ちなみに、私自身は終了後、いくつかの寺院参拝を経てそのまま空港に向かい、帰国した後39℃の熱を出してしばらく起き上がることができなかった。
情けないかぎりであるが……。

ただ、幸いなのは現在、あれほど声高に報復を叫んでいたイランは沈黙を続けており、世界の為替市場、日本の株式市場も平静さを取り戻しつつあるように見えることだ。
日本の西南海もとりあえず、もっとも危険といわれた期間を通りすぎた。
だが仮に、南海トラフ地震のような天変地異が現実のものとなれば、その経済損失は東日本大震災の5倍~10倍と予測されている。
東日本の復興支援のために、国民には今も少なからぬ税金が課されているというのにである。
戦争は、遠くヨーロッパで行なわれているからわれわれに関係ないと思っていたら、中東を経て、アジアに飛び火するという現実的な可能性も出てきた。
中東や、アジアが戦場となれば、その影響はウクライナ戦争の比ではないだろう。
または、新型コロナウイルスのようなパンデミックがふたたび起きないという保証もない。

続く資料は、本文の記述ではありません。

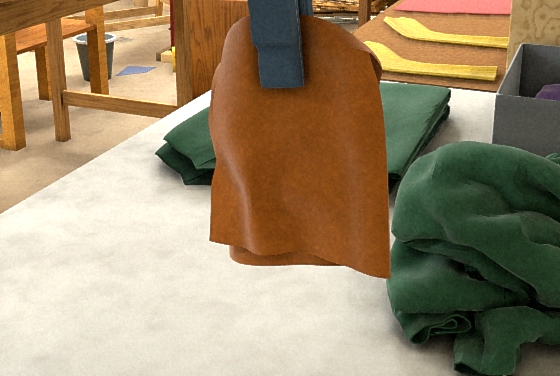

こうしたなか、日本や、人類の未来について予言の言及があったときには、<プレマセミナー><瞑想くらぶ>のなかでお伝えしたいと思い、皆さんが今もっとも心配しておられるであろうことの一部を8月25日(日)のセミナーでお話しした。
現段階では、シヴァ神による指示どおり、忠実にパリハーラムを進めていく他はない。
その結末がどうなるのかは分からないが、いずれにしてもそうしたい。
そのようにしながら、新しい時代のプレマ・サイババにお目にかかる準備を、ご一緒に、少しずつ進めていきたいと私は密かに思っている。

この長いエッセイ(とメルマガ)を最後まで読んでいただいたとしたら、それだけで嬉しい。心から感謝いたします。